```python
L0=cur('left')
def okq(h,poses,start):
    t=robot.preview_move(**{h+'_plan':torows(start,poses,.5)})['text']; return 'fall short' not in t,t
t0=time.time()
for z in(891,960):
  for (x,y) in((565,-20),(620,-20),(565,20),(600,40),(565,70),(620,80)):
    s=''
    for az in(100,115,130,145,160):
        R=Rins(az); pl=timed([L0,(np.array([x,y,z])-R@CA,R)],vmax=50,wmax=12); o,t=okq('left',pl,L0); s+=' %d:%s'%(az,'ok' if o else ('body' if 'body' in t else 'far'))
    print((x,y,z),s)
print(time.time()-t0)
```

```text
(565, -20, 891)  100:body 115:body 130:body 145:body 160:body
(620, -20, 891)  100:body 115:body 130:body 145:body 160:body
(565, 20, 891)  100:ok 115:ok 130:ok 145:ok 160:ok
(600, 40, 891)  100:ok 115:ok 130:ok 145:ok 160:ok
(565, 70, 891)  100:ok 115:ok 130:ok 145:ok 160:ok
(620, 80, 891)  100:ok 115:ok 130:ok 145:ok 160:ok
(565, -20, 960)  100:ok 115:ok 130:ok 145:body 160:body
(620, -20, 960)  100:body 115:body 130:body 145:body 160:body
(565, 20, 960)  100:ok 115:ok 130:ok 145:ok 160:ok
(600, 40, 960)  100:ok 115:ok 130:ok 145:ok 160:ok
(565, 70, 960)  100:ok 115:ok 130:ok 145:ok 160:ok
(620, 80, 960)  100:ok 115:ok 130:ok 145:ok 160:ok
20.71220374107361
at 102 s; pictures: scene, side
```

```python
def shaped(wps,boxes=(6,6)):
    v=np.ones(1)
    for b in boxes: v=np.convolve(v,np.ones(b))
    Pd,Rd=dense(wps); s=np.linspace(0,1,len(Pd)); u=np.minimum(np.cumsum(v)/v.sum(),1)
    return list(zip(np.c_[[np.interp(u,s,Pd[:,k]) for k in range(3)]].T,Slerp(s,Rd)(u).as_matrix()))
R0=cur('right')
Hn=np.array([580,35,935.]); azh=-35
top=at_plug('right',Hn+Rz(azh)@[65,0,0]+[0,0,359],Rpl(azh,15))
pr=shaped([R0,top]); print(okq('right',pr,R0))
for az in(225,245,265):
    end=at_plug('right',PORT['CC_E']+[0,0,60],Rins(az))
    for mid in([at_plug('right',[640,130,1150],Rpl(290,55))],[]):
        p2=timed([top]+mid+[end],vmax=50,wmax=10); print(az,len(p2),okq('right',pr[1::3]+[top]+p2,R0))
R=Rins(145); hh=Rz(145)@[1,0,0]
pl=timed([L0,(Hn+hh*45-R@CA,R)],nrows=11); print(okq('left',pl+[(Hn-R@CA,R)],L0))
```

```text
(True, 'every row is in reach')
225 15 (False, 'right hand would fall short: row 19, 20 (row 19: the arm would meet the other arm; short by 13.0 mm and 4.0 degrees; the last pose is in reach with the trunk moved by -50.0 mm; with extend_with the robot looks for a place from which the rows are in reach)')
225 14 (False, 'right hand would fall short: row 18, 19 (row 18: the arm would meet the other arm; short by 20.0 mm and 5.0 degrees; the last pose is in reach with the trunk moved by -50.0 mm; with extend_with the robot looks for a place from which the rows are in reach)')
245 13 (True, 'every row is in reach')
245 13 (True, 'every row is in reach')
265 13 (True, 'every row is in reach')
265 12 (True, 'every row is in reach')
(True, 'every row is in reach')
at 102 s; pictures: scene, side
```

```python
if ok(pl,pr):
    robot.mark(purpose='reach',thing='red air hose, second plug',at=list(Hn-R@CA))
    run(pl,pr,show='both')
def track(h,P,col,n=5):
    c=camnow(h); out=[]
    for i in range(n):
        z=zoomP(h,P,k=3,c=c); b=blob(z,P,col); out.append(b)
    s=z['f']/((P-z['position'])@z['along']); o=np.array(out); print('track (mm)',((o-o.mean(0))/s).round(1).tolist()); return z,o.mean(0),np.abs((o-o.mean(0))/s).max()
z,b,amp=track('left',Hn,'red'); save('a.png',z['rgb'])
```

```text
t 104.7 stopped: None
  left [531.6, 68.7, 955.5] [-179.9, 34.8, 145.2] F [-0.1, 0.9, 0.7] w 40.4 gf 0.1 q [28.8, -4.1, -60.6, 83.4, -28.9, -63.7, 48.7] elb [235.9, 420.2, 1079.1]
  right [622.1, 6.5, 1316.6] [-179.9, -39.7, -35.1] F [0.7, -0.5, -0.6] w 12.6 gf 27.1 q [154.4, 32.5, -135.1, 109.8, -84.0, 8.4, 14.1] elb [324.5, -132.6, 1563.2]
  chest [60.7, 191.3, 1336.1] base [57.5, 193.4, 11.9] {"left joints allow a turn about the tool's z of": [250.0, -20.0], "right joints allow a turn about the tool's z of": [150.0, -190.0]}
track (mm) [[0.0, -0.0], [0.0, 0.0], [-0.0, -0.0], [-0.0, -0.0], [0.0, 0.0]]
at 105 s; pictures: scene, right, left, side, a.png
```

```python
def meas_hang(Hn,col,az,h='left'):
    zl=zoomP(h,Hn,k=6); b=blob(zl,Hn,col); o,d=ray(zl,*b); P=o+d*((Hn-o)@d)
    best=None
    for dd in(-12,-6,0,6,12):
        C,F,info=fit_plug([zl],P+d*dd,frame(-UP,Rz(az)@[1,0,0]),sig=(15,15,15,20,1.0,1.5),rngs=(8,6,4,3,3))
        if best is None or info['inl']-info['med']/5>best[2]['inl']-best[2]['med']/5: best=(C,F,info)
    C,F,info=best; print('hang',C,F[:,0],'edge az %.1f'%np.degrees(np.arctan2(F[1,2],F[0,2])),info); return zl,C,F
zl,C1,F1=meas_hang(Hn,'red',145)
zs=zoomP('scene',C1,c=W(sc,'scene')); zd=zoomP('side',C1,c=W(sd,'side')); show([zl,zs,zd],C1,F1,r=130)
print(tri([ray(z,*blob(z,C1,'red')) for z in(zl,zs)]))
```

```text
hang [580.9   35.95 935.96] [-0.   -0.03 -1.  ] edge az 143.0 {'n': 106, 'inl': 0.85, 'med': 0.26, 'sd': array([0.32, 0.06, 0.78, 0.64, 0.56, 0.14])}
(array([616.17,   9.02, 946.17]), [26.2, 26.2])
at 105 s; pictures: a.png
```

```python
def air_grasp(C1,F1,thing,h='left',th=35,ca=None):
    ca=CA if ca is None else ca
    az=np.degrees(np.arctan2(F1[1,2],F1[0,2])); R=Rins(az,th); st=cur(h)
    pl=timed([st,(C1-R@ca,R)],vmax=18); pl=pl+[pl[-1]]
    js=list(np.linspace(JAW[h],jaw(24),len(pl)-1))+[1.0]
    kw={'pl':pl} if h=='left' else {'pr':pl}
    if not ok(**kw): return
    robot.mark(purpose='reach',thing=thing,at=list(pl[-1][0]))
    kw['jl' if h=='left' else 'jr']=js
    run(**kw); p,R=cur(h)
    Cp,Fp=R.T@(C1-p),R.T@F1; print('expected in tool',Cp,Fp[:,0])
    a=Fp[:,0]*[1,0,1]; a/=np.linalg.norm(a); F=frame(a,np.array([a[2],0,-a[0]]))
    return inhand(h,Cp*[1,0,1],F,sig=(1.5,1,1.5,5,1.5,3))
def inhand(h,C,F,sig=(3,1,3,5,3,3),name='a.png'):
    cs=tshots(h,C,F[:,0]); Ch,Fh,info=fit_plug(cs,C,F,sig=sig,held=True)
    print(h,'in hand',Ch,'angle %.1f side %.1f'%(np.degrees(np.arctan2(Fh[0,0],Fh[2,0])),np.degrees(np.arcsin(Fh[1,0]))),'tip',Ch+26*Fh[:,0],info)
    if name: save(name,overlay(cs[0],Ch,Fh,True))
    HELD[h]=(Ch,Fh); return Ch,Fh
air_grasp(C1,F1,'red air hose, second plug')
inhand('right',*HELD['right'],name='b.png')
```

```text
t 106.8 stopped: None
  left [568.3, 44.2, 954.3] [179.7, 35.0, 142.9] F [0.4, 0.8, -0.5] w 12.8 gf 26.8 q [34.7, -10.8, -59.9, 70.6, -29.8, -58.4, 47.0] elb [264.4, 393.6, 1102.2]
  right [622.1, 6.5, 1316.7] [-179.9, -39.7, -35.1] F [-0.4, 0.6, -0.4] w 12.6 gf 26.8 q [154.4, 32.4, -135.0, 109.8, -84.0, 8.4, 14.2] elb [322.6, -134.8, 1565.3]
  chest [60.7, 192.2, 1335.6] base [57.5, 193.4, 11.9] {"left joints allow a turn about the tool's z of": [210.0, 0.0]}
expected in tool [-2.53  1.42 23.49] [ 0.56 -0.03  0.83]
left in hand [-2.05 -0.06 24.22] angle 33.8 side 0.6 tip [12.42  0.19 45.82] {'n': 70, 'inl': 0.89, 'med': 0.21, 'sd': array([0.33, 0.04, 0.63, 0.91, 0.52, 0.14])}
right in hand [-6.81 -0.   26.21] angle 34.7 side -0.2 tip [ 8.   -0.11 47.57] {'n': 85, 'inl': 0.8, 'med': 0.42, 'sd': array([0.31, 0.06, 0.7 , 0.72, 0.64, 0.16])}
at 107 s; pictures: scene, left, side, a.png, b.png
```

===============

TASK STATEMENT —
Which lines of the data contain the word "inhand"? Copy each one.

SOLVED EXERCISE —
    return inhand(h,Cp*[1,0,1],F,sig=(1.5,1,1.5,5,1.5,3))
def inhand(h,C,F,sig=(3,1,3,5,3,3),name='a.png'):
inhand('right',*HELD['right'],name='b.png')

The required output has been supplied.